The child has been in an out-of-home placement for a cumulative total period of fifteen months or longer pursuant to court order . . . , the parent has been unable to remedy the circumstances that cause the child to be in an out-of-home placement and there is a substantial likelihood that the parent will not be capable of exercising proper and effective parental care and control in the near future.

3 BILLY K. v. DCS et al. Decision of the Court

A.R.S. § 8-533(B)(8)(c). Before severing a parent’s rights, DCS must undertake reasonable efforts to reunite the parent and child. Mary Ellen C. v. Ariz. Dep’t of Econ. Sec., 193 Ariz. 185, 192, ¶ 34 (App. 1999).

¶8 The facts support the juvenile court’s findings. First, when the juvenile court severed Father’s rights, the younger child had been in custody pursuant to court order for eighteen months and the older child for sixteen months. Second, Father has not remedied the circumstances that led to the children’s removal. Pursuant to the family-reunification plan from April 2015, Father had to (1) maintain sobriety, (2) provide stable housing and proof of employment, and (3) attend all parenting classes and services.

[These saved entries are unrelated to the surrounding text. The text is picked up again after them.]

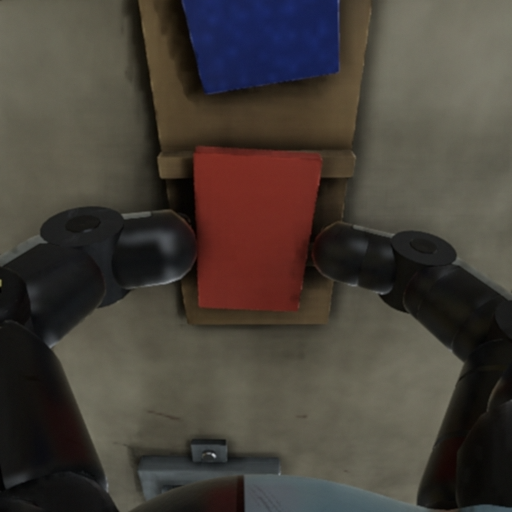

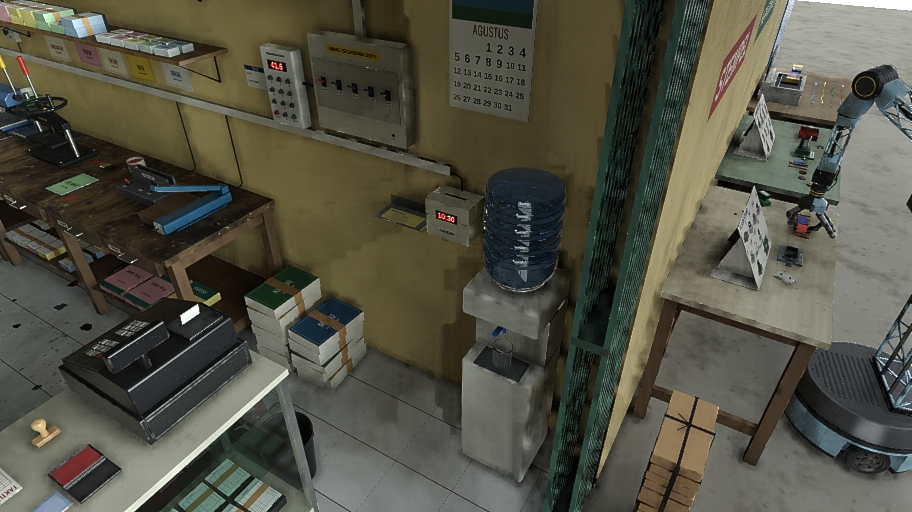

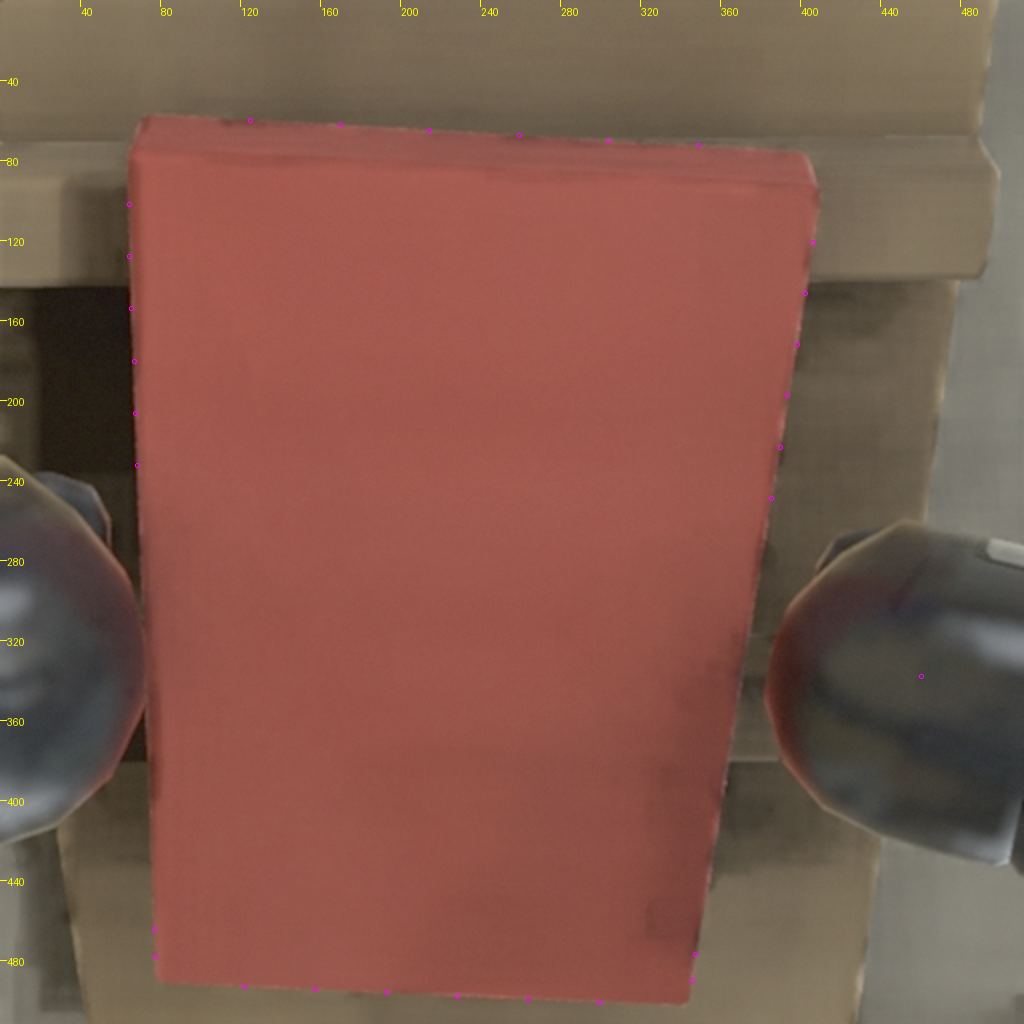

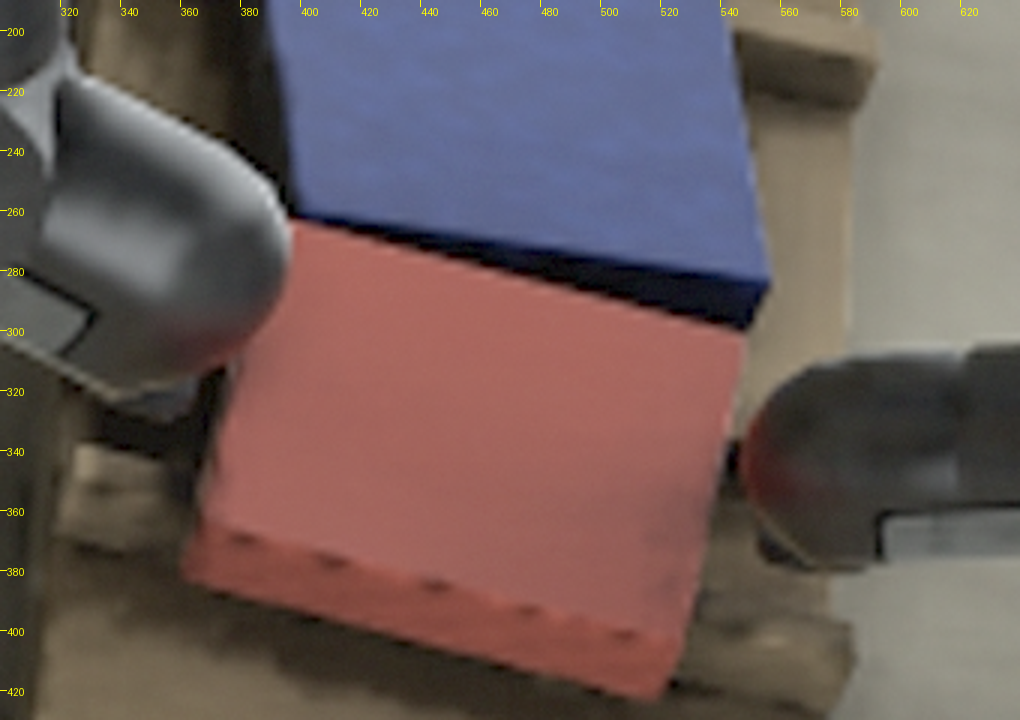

¶9 First, Father has not proven sobriety. To help address his drug abuse and its effects on the children, DCS referred Father to TASC for drug testing and to TERROS for drug treatment, and requested a psychological evaluation to be completed after three months of sobriety. Father closed out of several TASC referrals before he started successfully completing urinary drug testing in August 2015. However, he still has not submitted a hair follicle for testing pursuant to his open TASC referral. Father only started participating in TERROS after the case plan shifted from reunification to severance and adoption. Moreover, Father never completed the psychological evaluation as ordered. Though he has partially complied with the drug testing, Father has not sufficiently demonstrated sobriety.

¶10 Second, Father has not demonstrated stable housing or employment. He resides in an adult sober-living home, which he acknowledges is not appropriate for the children. Though he has self- reported jobs and income, he never provided proof of his employment to DCS, apart from a single pay stub.

¶11 Finally, Father has not successfully completed the services provided by the department or proven he can successfully parent the children. DCS provided Father with supervised parenting visits. The goals for the visits were to (1) demonstrate age-appropriate parenting skills and nurturing — including coming prepared to visits with nutritious foods, diapers, formula, and clothes; (2) learn “how substance abuse affects parenting”; (3) demonstrate his ability to care for the older child’s special needs; (4) demonstrate an understanding of how domestic violence affects children; and (5) “demonstrate an understanding of appropriate child supervision.”